School of Natural and Environmental Sciences

Event items

Tackling metastatic disease – a medicinal chemistry perspective

Chemistry Seminar Series - Prof Andrew Westwell, Cardiff University

Date/Time: Tuesday 19 February 2019, 14:00 - 15:00

Venue: Bedson Building, Room 2.76

Abstract

Andrea Brancale,a Richard Clarkson,b Luke Piggott,a Andrew D. Westwella

aSchool of Pharmacy and Pharmaceutical Sciences, Cardiff University, CF10 3NB, Wales, U.K.

b European Cancer Stem Cell Research Institute, Cardiff University, CF24 4HQ, Wales, U.K.

E-mail: WestwellA@cf.ac.uk

It is estimated that around 90% of cancer patients die from metastasis (the formation of secondary tumours distant from the original site), rather than their primary disease. Yet there are virtually no efficacious drugs targeting this complex biological phenomenon.[1] Breast cancer provides a useful case in point.

Advances in breast cancer research have established the existence of clinical disease sub-types, each with distinct pathologies, course of disease progression, and response to therapeutic intervention. While survival outcomes have improved dramatically in recent years for oestrogen receptor (ER)-positive disease, sub-types such as “triple-negative” breast cancer (around 15% of cases), present a difficult challenge with standard chemotherapy having little impact on overall survival.

Previous research at Cardiff has established the important role of Bcl3 in metastatic progression of HER2-positive breast cancer within in vitro and in vivo models.[2] Bcl3 is a facilitator protein of the NF-kB signalling system with significant potential as a target for cancer drug design.

At the outset of this project, there were no reported inhibitors of Bcl3. We chose to focus on the Bcl3-p50 protein-protein interaction, generating a pharmacophore model for virtual screening. Subsequent docking and refinement of virtual hit compounds led to the identification of JS6, which exhibited potent (sub-micromolar) inhibitory activity in a range of relevant breast cancer models including an NF-kB reporter cell line and in cell migration assays.
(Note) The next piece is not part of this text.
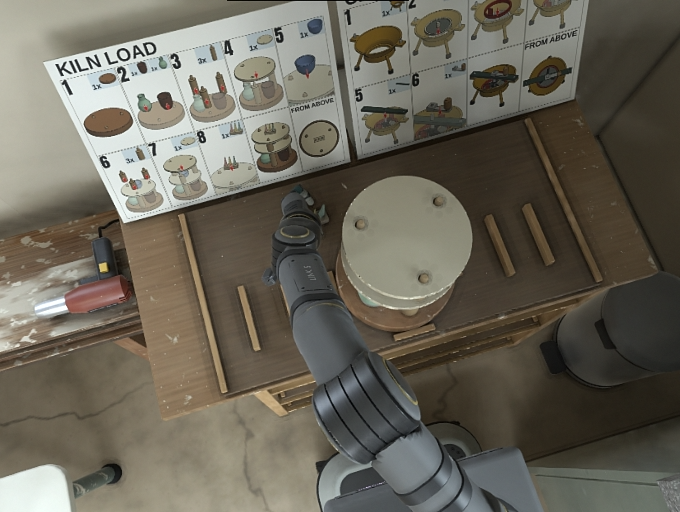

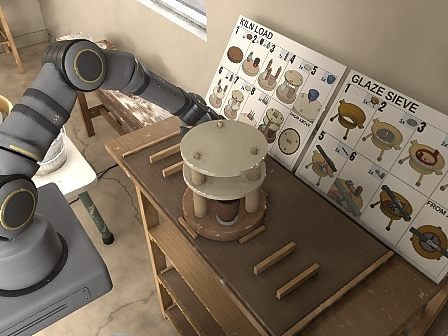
Crucially, JS6 effectively suppressed metastatic progression within in vivo models of metastatic breast cancer. Further pre-clinical development studies are ongoing and will be discussed, including scale-up of chemical synthesis. 

 

[1] Anderson RL et al. (2019) A framework for the development of effective anti-metastatic agents. https://doi.org/10.1038/ s41571-018-0134-8

[2] Wakefield A, Soukupova J, Montagne A, Ranger J, French R, Muller WJ, Clarkson RW (2013). Bcl3 selectively promotes metastasis of ERBB2-driven mammary tumors. Cancer Res. 73(2):745-55.